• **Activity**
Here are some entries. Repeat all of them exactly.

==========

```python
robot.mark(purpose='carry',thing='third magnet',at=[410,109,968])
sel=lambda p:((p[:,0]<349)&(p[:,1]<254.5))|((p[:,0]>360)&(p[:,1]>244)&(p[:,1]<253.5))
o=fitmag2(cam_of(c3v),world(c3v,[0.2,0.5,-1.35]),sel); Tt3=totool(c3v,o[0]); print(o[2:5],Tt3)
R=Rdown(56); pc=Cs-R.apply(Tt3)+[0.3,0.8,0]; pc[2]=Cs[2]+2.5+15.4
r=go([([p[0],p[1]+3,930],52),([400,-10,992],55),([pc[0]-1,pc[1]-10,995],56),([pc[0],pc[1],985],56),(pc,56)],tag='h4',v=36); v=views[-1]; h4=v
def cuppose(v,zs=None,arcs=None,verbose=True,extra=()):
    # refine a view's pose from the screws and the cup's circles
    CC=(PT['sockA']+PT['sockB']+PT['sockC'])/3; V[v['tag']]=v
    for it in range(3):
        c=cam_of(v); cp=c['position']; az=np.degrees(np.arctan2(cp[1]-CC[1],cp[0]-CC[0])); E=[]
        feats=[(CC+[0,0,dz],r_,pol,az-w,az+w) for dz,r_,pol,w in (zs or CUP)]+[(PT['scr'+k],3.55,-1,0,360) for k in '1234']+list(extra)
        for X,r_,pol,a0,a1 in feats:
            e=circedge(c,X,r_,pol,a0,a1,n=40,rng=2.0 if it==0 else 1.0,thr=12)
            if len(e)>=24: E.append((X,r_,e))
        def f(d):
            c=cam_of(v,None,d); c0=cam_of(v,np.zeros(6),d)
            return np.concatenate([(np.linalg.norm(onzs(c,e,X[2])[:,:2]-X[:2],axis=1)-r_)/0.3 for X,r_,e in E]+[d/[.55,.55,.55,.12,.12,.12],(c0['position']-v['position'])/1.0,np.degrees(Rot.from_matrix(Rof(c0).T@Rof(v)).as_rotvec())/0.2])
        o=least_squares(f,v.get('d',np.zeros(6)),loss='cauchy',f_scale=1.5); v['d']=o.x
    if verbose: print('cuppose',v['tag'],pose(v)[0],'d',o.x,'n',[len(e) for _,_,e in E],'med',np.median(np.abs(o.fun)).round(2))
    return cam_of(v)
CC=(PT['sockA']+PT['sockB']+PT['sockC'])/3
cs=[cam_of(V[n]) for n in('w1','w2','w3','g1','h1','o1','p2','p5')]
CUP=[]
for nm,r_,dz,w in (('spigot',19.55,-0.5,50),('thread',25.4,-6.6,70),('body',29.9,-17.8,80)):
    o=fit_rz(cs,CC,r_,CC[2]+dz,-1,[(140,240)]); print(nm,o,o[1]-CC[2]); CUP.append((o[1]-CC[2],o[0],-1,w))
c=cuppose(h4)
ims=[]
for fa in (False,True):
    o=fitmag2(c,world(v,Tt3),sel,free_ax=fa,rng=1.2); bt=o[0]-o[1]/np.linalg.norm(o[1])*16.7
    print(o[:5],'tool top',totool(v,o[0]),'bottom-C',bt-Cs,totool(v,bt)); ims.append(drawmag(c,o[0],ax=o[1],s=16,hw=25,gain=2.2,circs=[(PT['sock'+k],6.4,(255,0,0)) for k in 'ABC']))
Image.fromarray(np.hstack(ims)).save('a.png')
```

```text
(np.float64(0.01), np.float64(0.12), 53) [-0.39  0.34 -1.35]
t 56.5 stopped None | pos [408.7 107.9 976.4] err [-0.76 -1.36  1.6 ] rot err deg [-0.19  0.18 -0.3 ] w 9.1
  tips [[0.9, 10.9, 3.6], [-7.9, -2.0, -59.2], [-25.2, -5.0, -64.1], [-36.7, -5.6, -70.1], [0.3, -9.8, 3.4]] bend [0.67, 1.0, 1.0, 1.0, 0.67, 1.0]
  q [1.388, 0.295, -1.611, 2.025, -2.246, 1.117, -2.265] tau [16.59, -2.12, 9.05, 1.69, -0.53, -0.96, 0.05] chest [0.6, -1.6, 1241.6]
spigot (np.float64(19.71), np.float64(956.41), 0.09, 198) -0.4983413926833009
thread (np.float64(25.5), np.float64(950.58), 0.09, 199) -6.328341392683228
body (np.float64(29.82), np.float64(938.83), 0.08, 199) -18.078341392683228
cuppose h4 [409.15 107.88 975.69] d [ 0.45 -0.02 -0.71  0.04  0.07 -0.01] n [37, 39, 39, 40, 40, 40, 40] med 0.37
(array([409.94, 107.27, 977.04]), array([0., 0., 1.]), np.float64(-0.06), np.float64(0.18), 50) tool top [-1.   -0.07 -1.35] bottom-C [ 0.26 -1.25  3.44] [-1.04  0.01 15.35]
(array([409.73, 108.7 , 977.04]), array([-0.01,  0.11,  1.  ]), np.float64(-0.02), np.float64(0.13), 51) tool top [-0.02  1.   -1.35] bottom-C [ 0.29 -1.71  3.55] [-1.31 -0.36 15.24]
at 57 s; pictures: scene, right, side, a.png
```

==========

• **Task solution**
```python
robot.mark(purpose='carry',thing='third magnet',at=[410,109,968])
sel=lambda p:((p[:,0]<349)&(p[:,1]<254.5))|((p[:,0]>360)&(p[:,1]>244)&(p[:,1]<253.5))
o=fitmag2(cam_of(c3v),world(c3v,[0.2,0.5,-1.35]),sel); Tt3=totool(c3v,o[0]); print(o[2:5],Tt3)
R=Rdown(56); pc=Cs-R.apply(Tt3)+[0.3,0.8,0]; pc[2]=Cs[2]+2.5+15.4
r=go([([p[0],p[1]+3,930],52),([400,-10,992],55),([pc[0]-1,pc[1]-10,995],56),([pc[0],pc[1],985],56),(pc,56)],tag='h4',v=36); v=views[-1]; h4=v
def cuppose(v,zs=None,arcs=None,verbose=True,extra=()):
    # refine a view's pose from the screws and the cup's circles
    CC=(PT['sockA']+PT['sockB']+PT['sockC'])/3; V[v['tag']]=v
    for it in range(3):
        c=cam_of(v); cp=c['position']; az=np.degrees(np.arctan2(cp[1]-CC[1],cp[0]-CC[0])); E=[]
        feats=[(CC+[0,0,dz],r_,pol,az-w,az+w) for dz,r_,pol,w in (zs or CUP)]+[(PT['scr'+k],3.55,-1,0,360) for k in '1234']+list(extra)
        for X,r_,pol,a0,a1 in feats:
            e=circedge(c,X,r_,pol,a0,a1,n=40,rng=2.0 if it==0 else 1.0,thr=12)
            if len(e)>=24: E.append((X,r_,e))
        def f(d):
            c=cam_of(v,None,d); c0=cam_of(v,np.zeros(6),d)
            return np.concatenate([(np.linalg.norm(onzs(c,e,X[2])[:,:2]-X[:2],axis=1)-r_)/0.3 for X,r_,e in E]+[d/[.55,.55,.55,.12,.12,.12],(c0['position']-v['position'])/1.0,np.degrees(Rot.from_matrix(Rof(c0).T@Rof(v)).as_rotvec())/0.2])
        o=least_squares(f,v.get('d',np.zeros(6)),loss='cauchy',f_scale=1.5); v['d']=o.x
    if verbose: print('cuppose',v['tag'],pose(v)[0],'d',o.x,'n',[len(e) for _,_,e in E],'med',np.median(np.abs(o.fun)).round(2))
    return cam_of(v)
CC=(PT['sockA']+PT['sockB']+PT['sockC'])/3
cs=[cam_of(V[n]) for n in('w1','w2','w3','g1','h1','o1','p2','p5')]
CUP=[]
for nm,r_,dz,w in (('spigot',19.55,-0.5,50),('thread',25.4,-6.6,70),('body',29.9,-17.8,80)):
    o=fit_rz(cs,CC,r_,CC[2]+dz,-1,[(140,240)]); print(nm,o,o[1]-CC[2]); CUP.append((o[1]-CC[2],o[0],-1,w))
c=cuppose(h4)
ims=[]
for fa in (False,True):
    o=fitmag2(c,world(v,Tt3),sel,free_ax=fa,rng=1.2); bt=o[0]-o[1]/np.linalg.norm(o[1])*16.7
    print(o[:5],'tool top',totool(v,o[0]),'bottom-C',bt-Cs,totool(v,bt)); ims.append(drawmag(c,o[0],ax=o[1],s=16,hw=25,gain=2.2,circs=[(PT['sock'+k],6.4,(255,0,0)) for k in 'ABC']))
Image.fromarray(np.hstack(ims)).save('a.png')
```

```text
(np.float64(0.01), np.float64(0.12), 53) [-0.39  0.34 -1.35]
t 56.5 stopped None | pos [408.7 107.9 976.4] err [-0.76 -1.36  1.6 ] rot err deg [-0.19  0.18 -0.3 ] w 9.1
  tips [[0.9, 10.9, 3.6], [-7.9, -2.0, -59.2], [-25.2, -5.0, -64.1], [-36.7, -5.6, -70.1], [0.3, -9.8, 3.4]] bend [0.67, 1.0, 1.0, 1.0, 0.67, 1.0]
  q [1.388, 0.295, -1.611, 2.025, -2.246, 1.117, -2.265] tau [16.59, -2.12, 9.05, 1.69, -0.53, -0.96, 0.05] chest [0.6, -1.6, 1241.6]
spigot (np.float64(19.71), np.float64(956.41), 0.09, 198) -0.4983413926833009
thread (np.float64(25.5), np.float64(950.58), 0.09, 199) -6.328341392683228
body (np.float64(29.82), np.float64(938.83), 0.08, 199) -18.078341392683228
cuppose h4 [409.15 107.88 975.69] d [ 0.45 -0.02 -0.71  0.04  0.07 -0.01] n [37, 39, 39, 40, 40, 40, 40] med 0.37
(array([409.94, 107.27, 977.04]), array([0., 0., 1.]), np.float64(-0.06), np.float64(0.18), 50) tool top [-1.   -0.07 -1.35] bottom-C [ 0.26 -1.25  3.44] [-1.04  0.01 15.35]
(array([409.73, 108.7 , 977.04]), array([-0.01,  0.11,  1.  ]), np.float64(-0.02), np.float64(0.13), 51) tool top [-0.02  1.   -1.35] bottom-C [ 0.29 -1.71  3.55] [-1.31 -0.36 15.24]
at 57 s; pictures: scene, right, side, a.png
```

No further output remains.